The opinion of the court was delivered by: Judge Vanaskie


On June 27, 2007, Gerson Nunez ("Plaintiff"), who currently resides in Anchorage, Alaska*fn1 initiated this action pursuant to the Federal Tort Claims Act ("FTCA")*fn2 and the Freedom of Information Act ("FOIA")*fn3 while incarcerated at the Canaan Federal Prison Camp, Waymart, Pennsylvania ("FPC-Canaan"). Named as Defendants are the United States of America, "General Counsel", and the Federal Bureau of Prisons ("BOP"). Dkt. Entry # 1, p. 2.

Plaintiff states that he was transferred from another federal correctional facility to FPC-Canaan on July 20, 2005. He indicates that among the personal property items which he brought from his former correctional institution was a Sony radio. Following a February 15, 2006 search of his inmate locker by FPC-Canaan officials, his Sony radio was confiscated and ultimately destroyed because the inmate's register number had been removed from the radio in violation of prison policy. In his initial FTCA claim, Plaintiff alleges that confiscation of his radio was improper since it had been cleared for admission into the prison with the register number sanded off.

Nunez's second FTCA claim regards an additional loss of property which occurred as a result of a March 15, 2006 shake down search at FPC-Canaan.

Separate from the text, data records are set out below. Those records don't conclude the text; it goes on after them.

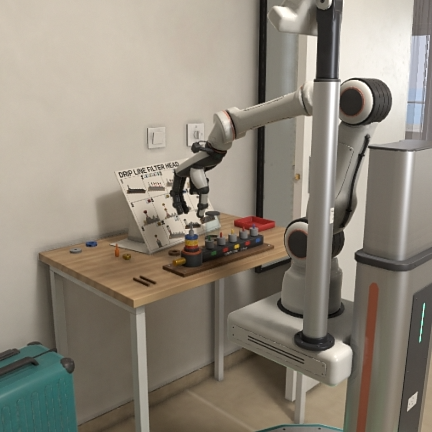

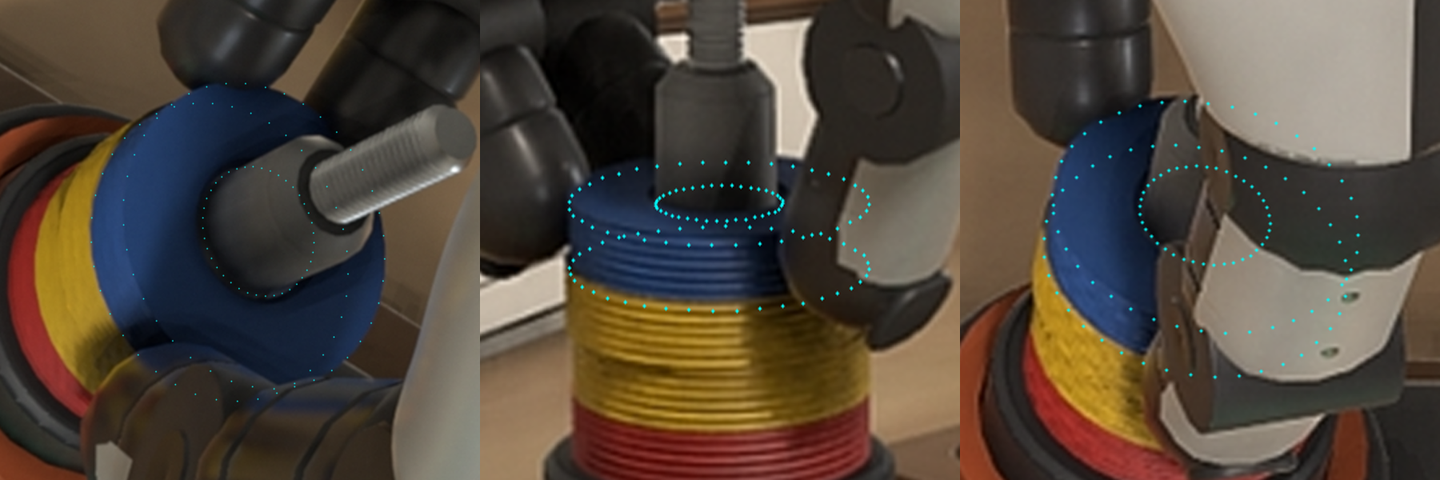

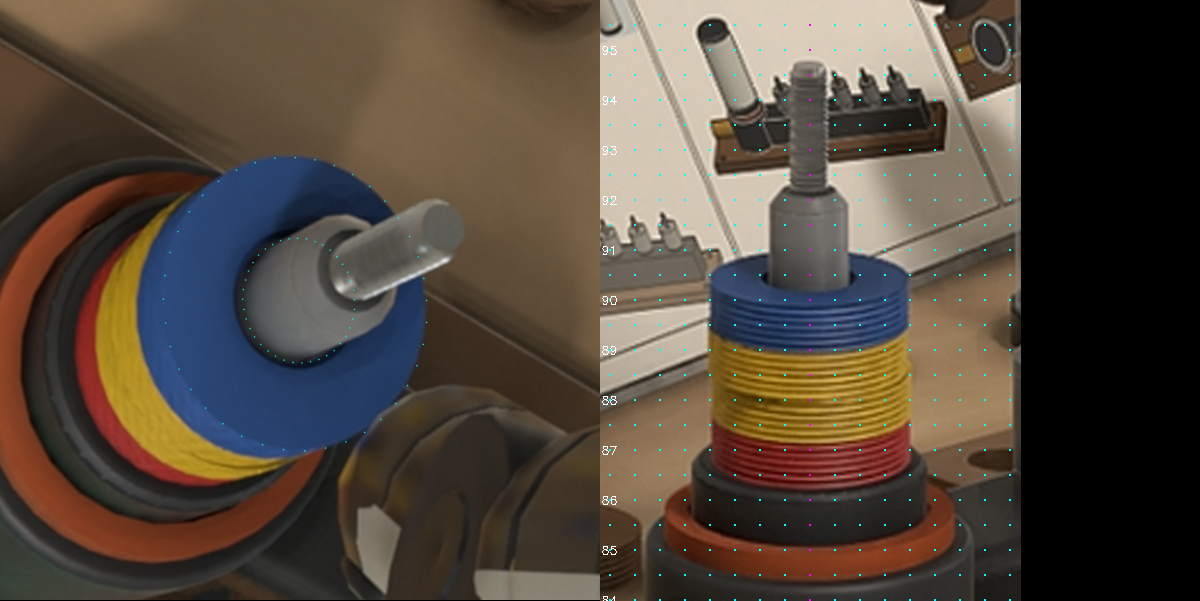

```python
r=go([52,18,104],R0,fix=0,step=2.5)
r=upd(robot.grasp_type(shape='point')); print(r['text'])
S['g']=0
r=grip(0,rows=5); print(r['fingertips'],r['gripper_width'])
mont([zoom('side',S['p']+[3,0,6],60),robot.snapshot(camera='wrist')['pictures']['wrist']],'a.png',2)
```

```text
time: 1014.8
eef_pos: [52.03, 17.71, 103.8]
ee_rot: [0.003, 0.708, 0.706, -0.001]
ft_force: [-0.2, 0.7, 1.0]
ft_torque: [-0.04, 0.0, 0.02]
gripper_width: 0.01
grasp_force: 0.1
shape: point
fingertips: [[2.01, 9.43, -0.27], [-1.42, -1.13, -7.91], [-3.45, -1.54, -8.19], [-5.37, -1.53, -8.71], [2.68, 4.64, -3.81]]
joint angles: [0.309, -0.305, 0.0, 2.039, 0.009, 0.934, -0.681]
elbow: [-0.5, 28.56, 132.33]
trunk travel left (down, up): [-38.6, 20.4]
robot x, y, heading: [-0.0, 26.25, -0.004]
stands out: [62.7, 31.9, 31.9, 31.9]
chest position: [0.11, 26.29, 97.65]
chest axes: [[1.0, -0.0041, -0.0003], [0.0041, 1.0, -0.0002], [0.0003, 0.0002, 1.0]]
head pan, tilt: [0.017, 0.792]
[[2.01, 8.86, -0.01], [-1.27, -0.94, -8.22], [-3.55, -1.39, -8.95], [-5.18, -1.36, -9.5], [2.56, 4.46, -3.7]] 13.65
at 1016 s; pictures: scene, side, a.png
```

Specifically, his Complaint contends that during this search, prison officials improperly confiscated his blue towel and ribbed T-shirt which had also been previously admitted into the prison.

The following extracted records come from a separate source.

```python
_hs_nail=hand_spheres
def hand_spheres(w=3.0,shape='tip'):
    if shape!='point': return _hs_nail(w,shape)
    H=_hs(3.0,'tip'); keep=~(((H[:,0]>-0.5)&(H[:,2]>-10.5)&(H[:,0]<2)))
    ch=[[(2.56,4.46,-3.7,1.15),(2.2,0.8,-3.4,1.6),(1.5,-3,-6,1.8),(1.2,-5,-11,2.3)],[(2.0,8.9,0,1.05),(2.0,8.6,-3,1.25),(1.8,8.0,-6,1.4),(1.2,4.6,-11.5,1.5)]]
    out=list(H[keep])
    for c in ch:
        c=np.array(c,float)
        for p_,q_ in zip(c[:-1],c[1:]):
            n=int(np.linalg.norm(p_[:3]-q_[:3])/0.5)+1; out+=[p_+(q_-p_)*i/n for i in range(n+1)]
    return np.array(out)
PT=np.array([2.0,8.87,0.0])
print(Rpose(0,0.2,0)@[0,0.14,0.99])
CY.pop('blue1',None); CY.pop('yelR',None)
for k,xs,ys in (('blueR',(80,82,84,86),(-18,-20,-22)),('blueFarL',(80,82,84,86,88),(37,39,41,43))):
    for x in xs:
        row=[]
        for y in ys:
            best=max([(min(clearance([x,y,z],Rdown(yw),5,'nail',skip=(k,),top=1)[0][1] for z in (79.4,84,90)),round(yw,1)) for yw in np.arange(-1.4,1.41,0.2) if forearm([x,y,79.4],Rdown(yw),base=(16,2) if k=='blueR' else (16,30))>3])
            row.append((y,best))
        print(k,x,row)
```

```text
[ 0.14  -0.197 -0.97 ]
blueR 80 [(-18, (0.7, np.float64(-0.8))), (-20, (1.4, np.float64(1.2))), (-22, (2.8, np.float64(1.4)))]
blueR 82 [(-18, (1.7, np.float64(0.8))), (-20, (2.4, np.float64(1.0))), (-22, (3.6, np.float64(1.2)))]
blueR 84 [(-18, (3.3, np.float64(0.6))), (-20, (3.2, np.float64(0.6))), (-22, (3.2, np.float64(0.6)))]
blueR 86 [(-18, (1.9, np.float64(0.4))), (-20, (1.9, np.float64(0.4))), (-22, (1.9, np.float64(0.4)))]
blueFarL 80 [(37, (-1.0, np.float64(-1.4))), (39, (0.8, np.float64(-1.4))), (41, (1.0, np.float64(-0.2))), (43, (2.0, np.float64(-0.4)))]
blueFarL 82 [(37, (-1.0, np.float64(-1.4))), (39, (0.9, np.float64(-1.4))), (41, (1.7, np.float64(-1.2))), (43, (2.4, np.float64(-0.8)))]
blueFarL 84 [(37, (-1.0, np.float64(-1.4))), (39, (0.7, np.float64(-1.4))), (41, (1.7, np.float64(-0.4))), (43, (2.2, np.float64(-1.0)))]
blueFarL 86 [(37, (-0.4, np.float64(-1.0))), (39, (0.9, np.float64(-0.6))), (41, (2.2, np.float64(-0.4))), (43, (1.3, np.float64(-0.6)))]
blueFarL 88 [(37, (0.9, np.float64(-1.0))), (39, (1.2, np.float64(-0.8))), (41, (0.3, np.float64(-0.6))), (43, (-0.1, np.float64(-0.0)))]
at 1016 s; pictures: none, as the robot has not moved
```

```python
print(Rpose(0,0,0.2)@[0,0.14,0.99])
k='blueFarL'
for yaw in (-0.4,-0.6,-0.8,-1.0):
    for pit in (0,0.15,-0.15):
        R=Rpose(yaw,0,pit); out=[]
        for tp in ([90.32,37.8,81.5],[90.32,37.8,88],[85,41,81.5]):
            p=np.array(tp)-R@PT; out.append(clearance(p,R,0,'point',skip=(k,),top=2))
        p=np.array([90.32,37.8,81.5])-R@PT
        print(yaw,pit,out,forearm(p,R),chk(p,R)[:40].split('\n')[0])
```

In his third claim, Plaintiff seeks relief under the FOIA based upon the General Counsel's*fn4 purported failure to respond to two FOIA requests which he initiated in October of 2006.

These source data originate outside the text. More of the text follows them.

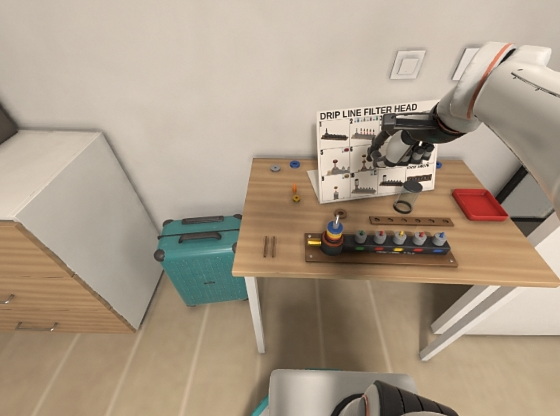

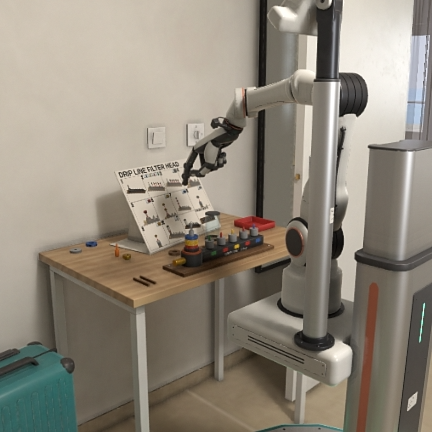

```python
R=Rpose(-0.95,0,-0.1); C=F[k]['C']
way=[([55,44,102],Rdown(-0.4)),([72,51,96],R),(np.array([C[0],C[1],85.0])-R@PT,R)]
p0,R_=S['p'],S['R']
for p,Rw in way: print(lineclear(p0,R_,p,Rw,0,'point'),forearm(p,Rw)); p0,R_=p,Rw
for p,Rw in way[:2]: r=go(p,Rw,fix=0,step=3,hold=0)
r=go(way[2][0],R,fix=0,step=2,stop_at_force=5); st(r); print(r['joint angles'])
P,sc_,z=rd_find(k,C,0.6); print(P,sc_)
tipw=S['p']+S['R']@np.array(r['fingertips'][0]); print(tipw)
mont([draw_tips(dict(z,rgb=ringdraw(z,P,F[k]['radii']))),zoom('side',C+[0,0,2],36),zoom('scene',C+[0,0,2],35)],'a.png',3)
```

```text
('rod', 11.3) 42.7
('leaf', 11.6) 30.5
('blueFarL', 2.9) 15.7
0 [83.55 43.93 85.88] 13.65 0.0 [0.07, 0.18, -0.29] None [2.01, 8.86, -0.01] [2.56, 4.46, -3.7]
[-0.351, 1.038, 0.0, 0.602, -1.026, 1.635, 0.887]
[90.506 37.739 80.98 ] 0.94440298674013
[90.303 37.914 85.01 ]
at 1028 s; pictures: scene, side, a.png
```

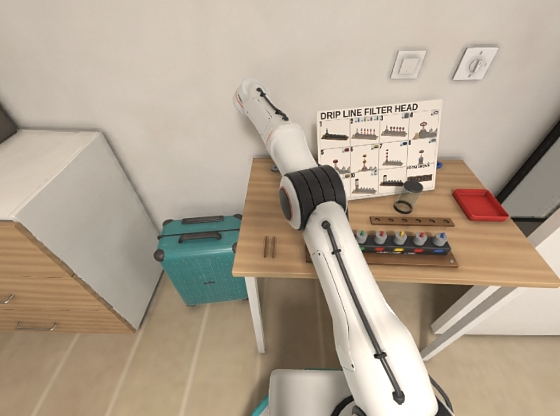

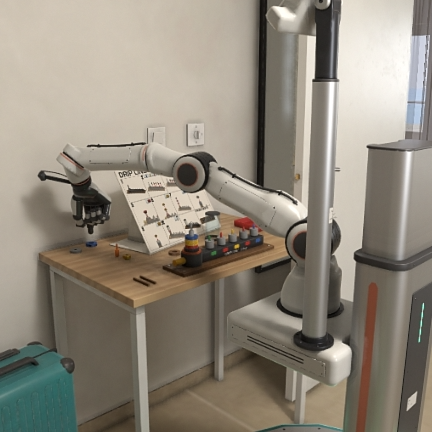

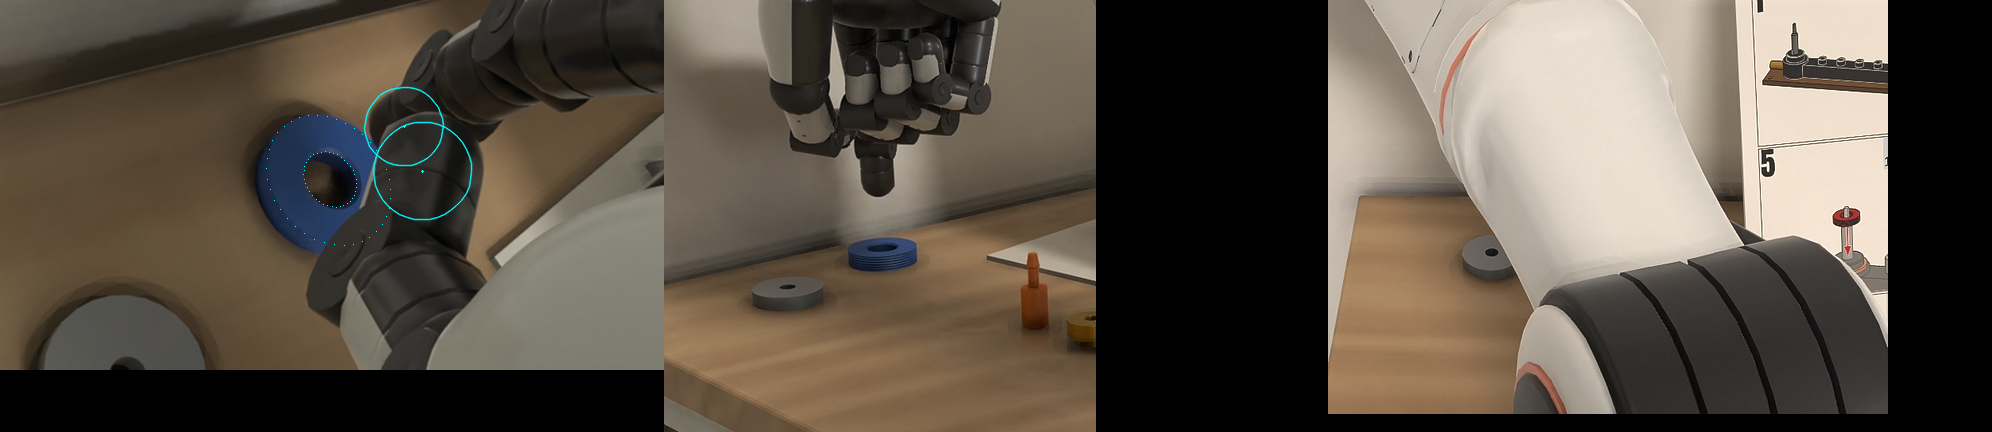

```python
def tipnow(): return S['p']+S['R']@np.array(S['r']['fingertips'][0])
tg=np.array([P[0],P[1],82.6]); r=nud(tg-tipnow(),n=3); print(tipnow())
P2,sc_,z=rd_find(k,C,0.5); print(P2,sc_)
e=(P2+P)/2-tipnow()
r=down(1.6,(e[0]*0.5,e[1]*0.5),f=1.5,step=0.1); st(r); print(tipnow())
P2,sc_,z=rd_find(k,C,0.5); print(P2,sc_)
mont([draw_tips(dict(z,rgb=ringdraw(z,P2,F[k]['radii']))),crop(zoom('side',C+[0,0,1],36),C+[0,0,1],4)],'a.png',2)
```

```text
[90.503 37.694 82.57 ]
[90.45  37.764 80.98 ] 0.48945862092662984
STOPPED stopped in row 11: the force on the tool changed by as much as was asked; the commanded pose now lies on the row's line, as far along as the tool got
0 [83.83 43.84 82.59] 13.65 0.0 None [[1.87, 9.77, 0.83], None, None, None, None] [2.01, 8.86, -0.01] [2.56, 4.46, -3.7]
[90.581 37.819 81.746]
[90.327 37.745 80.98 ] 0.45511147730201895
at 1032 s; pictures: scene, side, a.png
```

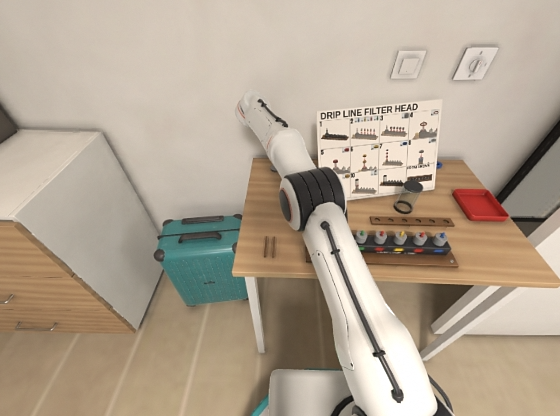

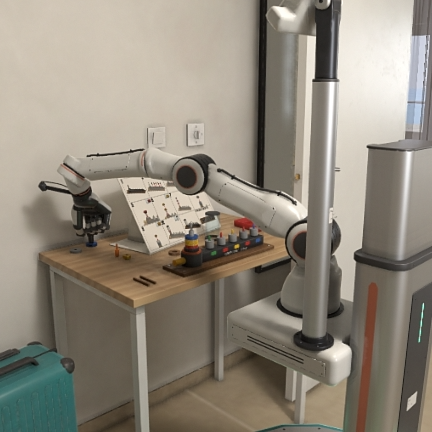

Gerson exhausted the required administrative remedies on the FTCA claims before bringing suit. He asserted the FOIA claims without pursuing the administrative appeal process.

Presently pending is Defendants' motion to dismiss or for summary judgment. The motion (Dkt. Entry # 24) is ripe for consideration.


Defendants' pending dispositive motion is supported by evidentiary materials outside the pleadings. Nunez has responded to the motion by presenting additional documents. Federal Rule of Civil Procedure 12(d) provides in part as follows:

If, on a motion under Rule 12(b)(6) or 12(c), matters outside the pleading are presented to and not excluded by the court, the motion must be treated as one for summary judgment under Rule 56. All parties must be given reasonable opportunity to present all the material that is pertinent to the motion.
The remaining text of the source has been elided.